Life is like a book, and you are the author of your own, individual story. You also happen to be the main character of that story – also sometimes referred to as the “hero.” But that’s a title you have to earn.
Over the course of your life, your story will be full of new chapters – some good, some bad.
But each morning you will wake up to a fresh page waiting to be written.
And you have the power to choose how the story will unfold – which direction it will go, the actions the hero (you) will take, and how that page will lead into the next and set the entire tone for the rest of that chapter.
As each page is being written in your life story, you can mess up, cross out, scribble, makes notes – whatever you need to do, but the tricky thing you have to realize is this:

At the end of the day, that page is published and can’t be unwritten or torn out.

Sure, we all have pages we would love to rip out of the book, throw in a blazing fire, and smile wickedly as we watch the ashes drift away into oblivion. But unfortunately, the pages are bound by an unbreakable force.
The good news is we can learn from our mistakes on those pages, and fix them on the next one.
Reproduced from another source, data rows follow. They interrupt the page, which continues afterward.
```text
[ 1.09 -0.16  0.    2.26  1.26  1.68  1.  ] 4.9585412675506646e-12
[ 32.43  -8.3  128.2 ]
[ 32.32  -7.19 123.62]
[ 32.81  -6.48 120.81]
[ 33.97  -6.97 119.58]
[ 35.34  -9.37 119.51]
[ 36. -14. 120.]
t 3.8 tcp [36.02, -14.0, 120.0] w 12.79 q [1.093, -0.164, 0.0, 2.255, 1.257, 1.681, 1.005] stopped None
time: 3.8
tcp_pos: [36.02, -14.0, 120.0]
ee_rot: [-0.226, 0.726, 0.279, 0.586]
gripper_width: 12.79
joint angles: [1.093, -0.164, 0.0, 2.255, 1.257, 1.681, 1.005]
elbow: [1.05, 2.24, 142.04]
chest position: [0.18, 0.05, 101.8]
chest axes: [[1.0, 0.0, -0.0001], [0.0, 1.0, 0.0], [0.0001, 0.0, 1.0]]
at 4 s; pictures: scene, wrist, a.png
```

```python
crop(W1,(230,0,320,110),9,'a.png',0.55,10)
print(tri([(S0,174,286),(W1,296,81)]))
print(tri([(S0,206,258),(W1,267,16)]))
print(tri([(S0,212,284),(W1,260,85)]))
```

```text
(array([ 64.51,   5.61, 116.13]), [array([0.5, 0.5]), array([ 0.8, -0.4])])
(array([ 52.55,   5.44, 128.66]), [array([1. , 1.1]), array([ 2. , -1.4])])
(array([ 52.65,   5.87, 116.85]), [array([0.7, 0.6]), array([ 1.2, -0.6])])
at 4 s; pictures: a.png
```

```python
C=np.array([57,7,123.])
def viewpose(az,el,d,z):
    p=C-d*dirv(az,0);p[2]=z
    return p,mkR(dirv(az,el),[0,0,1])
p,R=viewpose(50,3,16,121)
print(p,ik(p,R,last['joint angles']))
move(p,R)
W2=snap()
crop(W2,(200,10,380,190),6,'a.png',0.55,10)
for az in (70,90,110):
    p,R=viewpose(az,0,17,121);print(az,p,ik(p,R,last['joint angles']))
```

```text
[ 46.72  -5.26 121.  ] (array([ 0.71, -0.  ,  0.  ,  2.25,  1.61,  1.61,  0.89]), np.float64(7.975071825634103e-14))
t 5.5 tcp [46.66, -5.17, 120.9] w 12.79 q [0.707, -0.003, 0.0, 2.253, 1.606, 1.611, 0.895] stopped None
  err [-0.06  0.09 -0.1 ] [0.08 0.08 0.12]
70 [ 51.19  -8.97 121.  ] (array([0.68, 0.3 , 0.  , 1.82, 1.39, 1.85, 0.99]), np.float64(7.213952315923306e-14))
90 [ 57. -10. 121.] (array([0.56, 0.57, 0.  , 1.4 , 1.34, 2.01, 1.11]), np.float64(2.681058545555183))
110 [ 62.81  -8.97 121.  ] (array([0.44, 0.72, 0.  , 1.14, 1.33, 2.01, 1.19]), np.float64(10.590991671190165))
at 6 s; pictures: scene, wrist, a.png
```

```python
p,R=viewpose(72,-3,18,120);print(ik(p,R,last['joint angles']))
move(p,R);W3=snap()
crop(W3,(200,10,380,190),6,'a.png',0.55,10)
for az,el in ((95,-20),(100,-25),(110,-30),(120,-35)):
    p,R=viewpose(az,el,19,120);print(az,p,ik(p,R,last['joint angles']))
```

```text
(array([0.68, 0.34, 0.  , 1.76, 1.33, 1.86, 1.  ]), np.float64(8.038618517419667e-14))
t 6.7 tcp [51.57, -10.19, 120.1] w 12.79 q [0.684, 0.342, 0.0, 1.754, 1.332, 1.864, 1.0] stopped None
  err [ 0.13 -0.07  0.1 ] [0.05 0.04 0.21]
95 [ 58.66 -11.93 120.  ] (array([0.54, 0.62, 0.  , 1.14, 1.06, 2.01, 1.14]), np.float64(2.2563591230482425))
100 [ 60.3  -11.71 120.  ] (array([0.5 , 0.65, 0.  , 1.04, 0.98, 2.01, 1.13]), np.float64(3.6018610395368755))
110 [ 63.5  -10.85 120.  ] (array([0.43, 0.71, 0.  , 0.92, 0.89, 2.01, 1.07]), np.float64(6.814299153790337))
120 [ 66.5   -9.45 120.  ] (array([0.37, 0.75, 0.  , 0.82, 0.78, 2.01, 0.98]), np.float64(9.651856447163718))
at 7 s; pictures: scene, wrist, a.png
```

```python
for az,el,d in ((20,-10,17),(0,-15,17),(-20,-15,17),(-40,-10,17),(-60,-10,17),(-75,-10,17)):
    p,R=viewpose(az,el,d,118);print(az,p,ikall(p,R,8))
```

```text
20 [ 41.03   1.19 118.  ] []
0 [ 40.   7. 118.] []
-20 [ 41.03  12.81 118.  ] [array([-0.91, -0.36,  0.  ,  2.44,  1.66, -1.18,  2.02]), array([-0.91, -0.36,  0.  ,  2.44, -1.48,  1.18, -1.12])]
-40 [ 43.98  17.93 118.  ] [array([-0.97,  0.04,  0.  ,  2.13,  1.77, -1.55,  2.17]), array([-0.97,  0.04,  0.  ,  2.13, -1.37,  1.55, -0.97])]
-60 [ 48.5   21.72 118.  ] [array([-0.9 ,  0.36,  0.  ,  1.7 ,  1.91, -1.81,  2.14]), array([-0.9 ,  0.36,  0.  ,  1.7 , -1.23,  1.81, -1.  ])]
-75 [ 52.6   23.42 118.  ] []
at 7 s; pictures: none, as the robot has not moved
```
A good book can never be written by winging the whole thing.

It takes brainstorming, structure, an outline of how you’d like it to turn out, and a lot of patience and persistence.

Think back to the last couple months of pages in your story, and ask yourself these 5 questions:

  1. Does this story excite me?
  2. Would I read it aloud?
  3. Is the main character likable?
  4. Do I want to high-five the main character for the things they’ve accomplished?
  5. Do I like the direction the overall story is heading?
Maybe you’re looking back on recent pages and think, “Damn, my main character is really lazy.
Only you can change that. So brainstorm what your character could do starting on the next page (which is tomorrow) to be less lazy and more productive. Laziness is for background characters, the passersby, don’t be a passerby in your own life story. Be the damn hero.
That might look like waking up earlier to exercise in the morning, giving yourself a strict limit on how much time you’re allowed to watch Netflix or scroll through social media each day, or taking up a new hobby or sport.
On the other hand, maybe you’re thinking something more along the lines of “Damn, my main character is a total badass.
Then brainstorm some monumental actions you can take that will shoot you a hundred miles ahead and make it happen! Take a big risk and do something that other people tell you is impossible. Go on with your badass self. 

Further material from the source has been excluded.